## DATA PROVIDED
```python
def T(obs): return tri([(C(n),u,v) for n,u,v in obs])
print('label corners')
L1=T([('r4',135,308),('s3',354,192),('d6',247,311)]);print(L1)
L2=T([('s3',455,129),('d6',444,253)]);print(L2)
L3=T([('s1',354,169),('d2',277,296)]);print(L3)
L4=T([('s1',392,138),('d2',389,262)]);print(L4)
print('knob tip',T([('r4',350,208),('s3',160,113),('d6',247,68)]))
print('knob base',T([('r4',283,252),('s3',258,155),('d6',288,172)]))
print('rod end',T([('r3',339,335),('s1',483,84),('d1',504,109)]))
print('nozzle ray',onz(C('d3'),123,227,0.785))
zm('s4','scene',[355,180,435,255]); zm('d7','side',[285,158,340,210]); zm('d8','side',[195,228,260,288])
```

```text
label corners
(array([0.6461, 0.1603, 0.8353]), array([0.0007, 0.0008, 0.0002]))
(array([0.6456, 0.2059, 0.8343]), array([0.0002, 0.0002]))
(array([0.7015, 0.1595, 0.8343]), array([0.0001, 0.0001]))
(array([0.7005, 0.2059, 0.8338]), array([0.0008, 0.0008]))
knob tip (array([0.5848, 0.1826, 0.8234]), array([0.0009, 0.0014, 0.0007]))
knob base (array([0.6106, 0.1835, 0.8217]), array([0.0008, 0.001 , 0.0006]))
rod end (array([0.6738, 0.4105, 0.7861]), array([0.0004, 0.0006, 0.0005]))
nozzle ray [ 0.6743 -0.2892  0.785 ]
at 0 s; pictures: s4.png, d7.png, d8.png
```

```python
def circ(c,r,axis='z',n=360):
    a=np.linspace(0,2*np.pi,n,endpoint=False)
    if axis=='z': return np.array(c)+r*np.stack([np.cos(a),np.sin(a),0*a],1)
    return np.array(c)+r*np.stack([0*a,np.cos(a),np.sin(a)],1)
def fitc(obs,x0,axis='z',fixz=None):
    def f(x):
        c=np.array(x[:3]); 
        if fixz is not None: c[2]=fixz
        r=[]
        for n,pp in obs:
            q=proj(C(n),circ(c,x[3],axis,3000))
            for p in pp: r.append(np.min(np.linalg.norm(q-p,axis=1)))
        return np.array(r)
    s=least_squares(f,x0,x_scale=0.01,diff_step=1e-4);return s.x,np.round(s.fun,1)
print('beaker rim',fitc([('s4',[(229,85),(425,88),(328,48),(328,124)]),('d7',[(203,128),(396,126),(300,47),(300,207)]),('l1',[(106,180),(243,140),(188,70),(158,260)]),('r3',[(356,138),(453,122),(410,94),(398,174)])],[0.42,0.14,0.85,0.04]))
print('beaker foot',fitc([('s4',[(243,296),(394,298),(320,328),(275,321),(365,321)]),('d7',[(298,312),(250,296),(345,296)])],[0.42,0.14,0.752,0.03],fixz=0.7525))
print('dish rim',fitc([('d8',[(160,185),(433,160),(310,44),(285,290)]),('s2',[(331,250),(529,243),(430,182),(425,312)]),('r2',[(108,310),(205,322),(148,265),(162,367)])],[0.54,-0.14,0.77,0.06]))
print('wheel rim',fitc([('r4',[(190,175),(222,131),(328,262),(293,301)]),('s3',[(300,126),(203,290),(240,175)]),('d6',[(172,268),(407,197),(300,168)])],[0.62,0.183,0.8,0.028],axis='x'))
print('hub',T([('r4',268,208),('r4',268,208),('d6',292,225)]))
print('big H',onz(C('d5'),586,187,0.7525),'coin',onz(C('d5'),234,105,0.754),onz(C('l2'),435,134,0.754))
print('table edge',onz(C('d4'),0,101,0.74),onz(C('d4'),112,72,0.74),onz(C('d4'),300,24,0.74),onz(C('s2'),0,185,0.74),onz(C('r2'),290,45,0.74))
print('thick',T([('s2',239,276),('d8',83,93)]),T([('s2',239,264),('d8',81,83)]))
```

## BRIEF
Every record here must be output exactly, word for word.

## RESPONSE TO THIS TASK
```python
def T(obs): return tri([(C(n),u,v) for n,u,v in obs])
print('label corners')
L1=T([('r4',135,308),('s3',354,192),('d6',247,311)]);print(L1)
L2=T([('s3',455,129),('d6',444,253)]);print(L2)
L3=T([('s1',354,169),('d2',277,296)]);print(L3)
L4=T([('s1',392,138),('d2',389,262)]);print(L4)
print('knob tip',T([('r4',350,208),('s3',160,113),('d6',247,68)]))
print('knob base',T([('r4',283,252),('s3',258,155),('d6',288,172)]))
print('rod end',T([('r3',339,335),('s1',483,84),('d1',504,109)]))
print('nozzle ray',onz(C('d3'),123,227,0.785))
zm('s4','scene',[355,180,435,255]); zm('d7','side',[285,158,340,210]); zm('d8','side',[195,228,260,288])
```

```text
label corners
(array([0.6461, 0.1603, 0.8353]), array([0.0007, 0.0008, 0.0002]))
(array([0.6456, 0.2059, 0.8343]), array([0.0002, 0.0002]))
(array([0.7015, 0.1595, 0.8343]), array([0.0001, 0.0001]))
(array([0.7005, 0.2059, 0.8338]), array([0.0008, 0.0008]))
knob tip (array([0.5848, 0.1826, 0.8234]), array([0.0009, 0.0014, 0.0007]))
knob base (array([0.6106, 0.1835, 0.8217]), array([0.0008, 0.001 , 0.0006]))
rod end (array([0.6738, 0.4105, 0.7861]), array([0.0004, 0.0006, 0.0005]))
nozzle ray [ 0.6743 -0.2892  0.785 ]
at 0 s; pictures: s4.png, d7.png, d8.png
```

```python
def circ(c,r,axis='z',n=360):
    a=np.linspace(0,2*np.pi,n,endpoint=False)
    if axis=='z': return np.array(c)+r*np.stack([np.cos(a),np.sin(a),0*a],1)
    return np.array(c)+r*np.stack([0*a,np.cos(a),np.sin(a)],1)
def fitc(obs,x0,axis='z',fixz=None):
    def f(x):
        c=np.array(x[:3]); 
        if fixz is not None: c[2]=fixz
        r=[]
        for n,pp in obs:
            q=proj(C(n),circ(c,x[3],axis,3000))
            for p in pp: r.append(np.min(np.linalg.norm(q-p,axis=1)))
        return np.array(r)
    s=least_squares(f,x0,x_scale=0.01,diff_step=1e-4);return s.x,np.round(s.fun,1)
print('beaker rim',fitc([('s4',[(229,85),(425,88),(328,48),(328,124)]),('d7',[(203,128),(396,126),(300,47),(300,207)]),('l1',[(106,180),(243,140),(188,70),(158,260)]),('r3',[(356,138),(453,122),(410,94),(398,174)])],[0.42,0.14,0.85,0.04]))
print('beaker foot',fitc([('s4',[(243,296),(394,298),(320,328),(275,321),(365,321)]),('d7',[(298,312),(250,296),(345,296)])],[0.42,0.14,0.752,0.03],fixz=0.7525))
print('dish rim',fitc([('d8',[(160,185),(433,160),(310,44),(285,290)]),('s2',[(331,250),(529,243),(430,182),(425,312)]),('r2',[(108,310),(205,322),(148,265),(162,367)])],[0.54,-0.14,0.77,0.06]))
print('wheel rim',fitc([('r4',[(190,175),(222,131),(328,262),(293,301)]),('s3',[(300,126),(203,290),(240,175)]),('d6',[(172,268),(407,197),(300,168)])],[0.62,0.183,0.8,0.028],axis='x'))
print('hub',T([('r4',268,208),('r4',268,208),('d6',292,225)]))
print('big H',onz(C('d5'),586,187,0.7525),'coin',onz(C('d5'),234,105,0.754),onz(C('l2'),435,134,0.754))
print('table edge',onz(C('d4'),0,101,0.74),onz(C('d4'),112,72,0.74),onz(C('d4'),300,24,0.74),onz(C('s2'),0,185,0.74),onz(C('r2'),290,45,0.74))
print('thick',T([('s2',239,276),('d8',83,93)]),T([('s2',239,264),('d8',81,83)]))
```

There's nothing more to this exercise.